A small form factor, small high density connector. Most interfaces are not populated, as on the regular pis, but just lead out via the connector, so you can decide what you want to expose on your compute module carrier. It has a gbit ethernet chip on board, and a pcie chip - rpi4 also has pcie, but it is hooked up to USB3 there. With the compute module you can decide what you want to do with that.

[-] aard@kyu.de 2 points 9 months ago

A good starting point for a wikipedia rabbit hole covering the software aspects on how to drive a display: https://en.wikipedia.org/wiki/XFree86_Modeline

[-] aard@kyu.de 2 points 9 months ago

50 pin centronics should be bulkier in all dimensions

[-] aard@kyu.de 2 points 9 months ago

The real danger is when people start believing the artist more because of how much more aesthetically pleasing they can make their misunderstandings, and trust me it is a real danger.

We already have that a lot in our field - people just buy a shiny UI, and don't care about the rest.

One of the first times I've encountered that was when a customer bought a ridiculously overpriced firewall box because of the easy to use GUI, and asked me to implement a pretty complex rule set. The irony of having bought the fancy UI so the can do it themselves, and then hire an expert to do it instead was completely lost on them.

This thing had troubles doing what was needed there, and had pretty much zero debug functionality exposed - so eventually I suggested they give me one of their old desktops and half a day to see if I can get the ruleset done the old fashioned way with OpenBSDs pf (that was before Linux kernel 2.4 was released, so Linux firewalls couldn't do stateful filtering yet, which was required there) - got everything running in a morning, they decided to just stick with it, and the expensive fancy box was collecting dust.

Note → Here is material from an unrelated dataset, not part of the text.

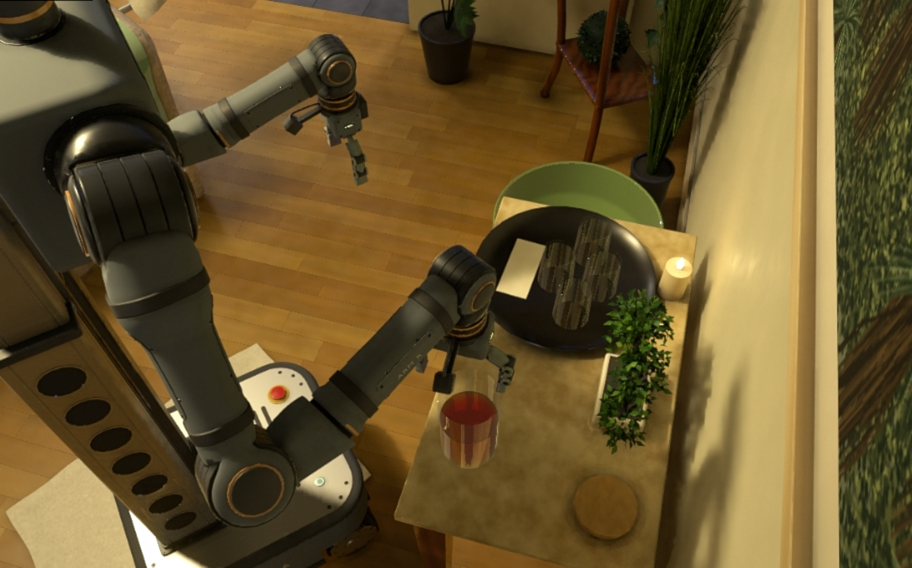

[-] aard@kyu.de 2 points 9 months ago

I guess it depends on how you are using your phone. If you're mostly using it between charges (possibly replacing other devices) it indeed doesn't matter. If you care about standby time, or use it as music player or similar tasks more than active use it does matter.

[-] aard@kyu.de 2 points 1 year ago

You mentioned a pull request, and that it got edited - which in my workflow is pulling the commit and amending it.

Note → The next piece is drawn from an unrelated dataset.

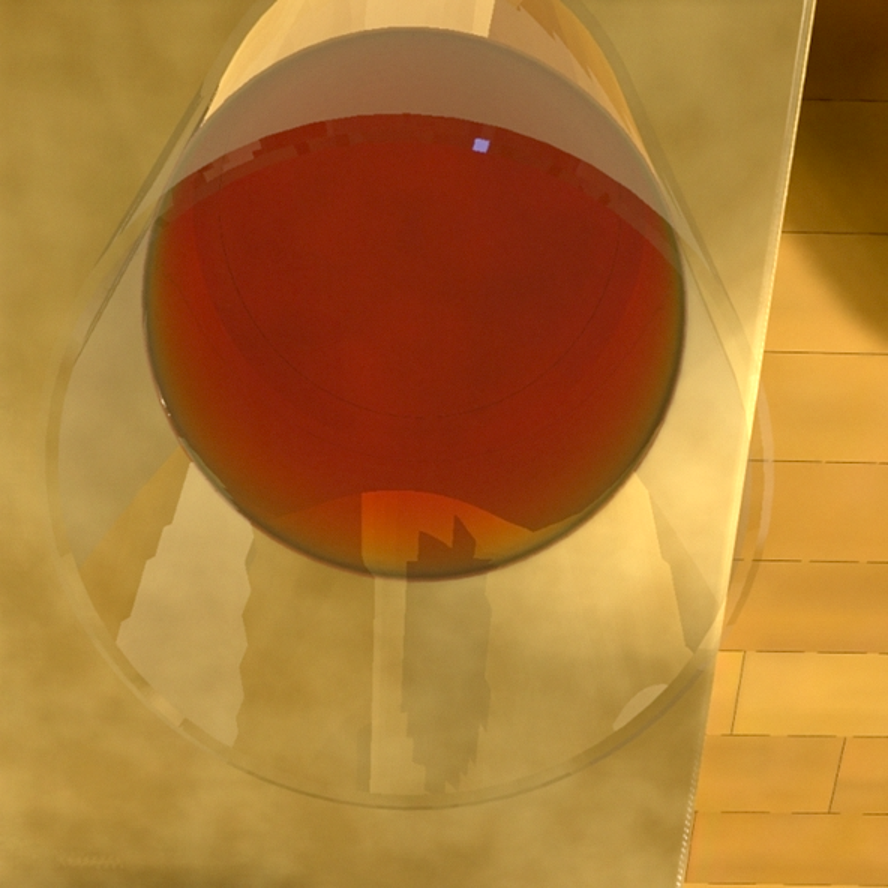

[-] aard@kyu.de 2 points 1 year ago

A well proven clbuttic solution.

[-] aard@kyu.de 2 points 1 year ago

Ah, seems I missed a "on GOG" in the reply.

[-] aard@kyu.de 2 points 1 year ago

I like how you have a home smartcard. I can’t believe many do.

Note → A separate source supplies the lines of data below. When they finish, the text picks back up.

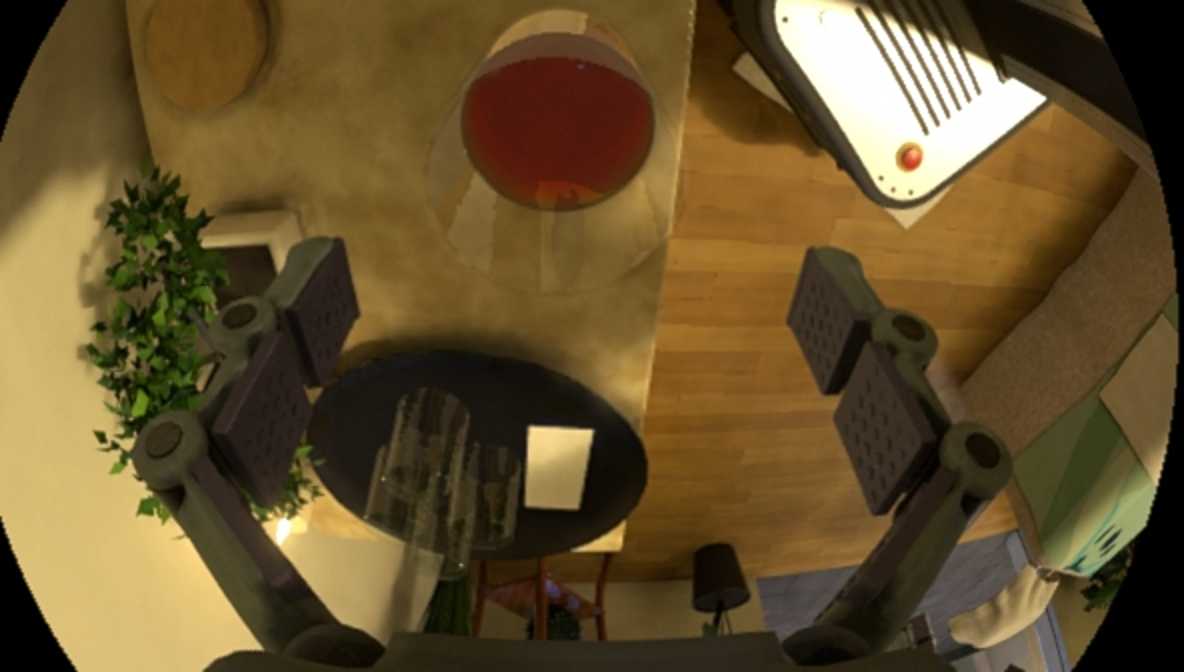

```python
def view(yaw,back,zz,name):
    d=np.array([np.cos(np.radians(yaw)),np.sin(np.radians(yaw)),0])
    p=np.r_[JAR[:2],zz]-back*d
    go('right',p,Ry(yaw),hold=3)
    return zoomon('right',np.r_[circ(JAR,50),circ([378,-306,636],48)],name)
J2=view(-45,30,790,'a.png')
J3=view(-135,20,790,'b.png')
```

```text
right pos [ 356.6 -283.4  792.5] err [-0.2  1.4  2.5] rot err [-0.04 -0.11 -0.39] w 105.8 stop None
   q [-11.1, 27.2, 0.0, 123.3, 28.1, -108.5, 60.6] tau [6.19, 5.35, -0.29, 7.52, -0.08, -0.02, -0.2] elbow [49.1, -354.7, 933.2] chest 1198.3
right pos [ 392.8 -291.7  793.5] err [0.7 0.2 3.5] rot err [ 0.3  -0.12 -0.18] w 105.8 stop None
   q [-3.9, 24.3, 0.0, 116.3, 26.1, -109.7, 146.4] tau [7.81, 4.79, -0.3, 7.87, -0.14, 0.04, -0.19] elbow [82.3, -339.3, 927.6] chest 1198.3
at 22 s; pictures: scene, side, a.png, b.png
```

Pretty much anyone should do. There's no excuse to at least keep your personal PGP keys in some USB dongle. I personally wouldn't recommend yubikey for various reasons, but there are a lot more options nowadays. Most of those vendors also now have HSM options which are reasonably priced and scale well enough for small hosting purposes.

I started a long time ago with empty smartcards and a custom card applet - back then it was quite complicated to find empty smartcards as a private customer. By now I've also switched to readily available modules.

Why do you think cloud operators are lying?

One of the key concepts of the cloud is that your VMs are not tied to physical hardware. Which in turn means the key storage also isn't - which means extraction of keys is possible. Now they'll tell you some nonsense how they utilize cryptography to make it secure - but you can't beat "key extraction is not possible at all".

For the other bits I've mentioned a few times side channel attacks. Then there's AMDs encrypted memory (SEV) claiming to fully isolate VMs from each other, with multiple published attacks. And we have AMDs PSP and intels ME, both with multiple published attacks. I think there also was a published attack against the key storage I described above, but I don't remember the name.

I agree that our stuff is unlikely to be victim of an targeted attack in the cloud - but could be impacted by a targeted attack on something sharing bare metal with you. Or somebody just managed to perfect one of the currently possible attacks to run them larger scale for data collection - in all cases you're unlikely to be properly informed about the data loss.

[-] aard@kyu.de 2 points 1 year ago

Not enough onions. Your average mettigel has better mett/onion ratio.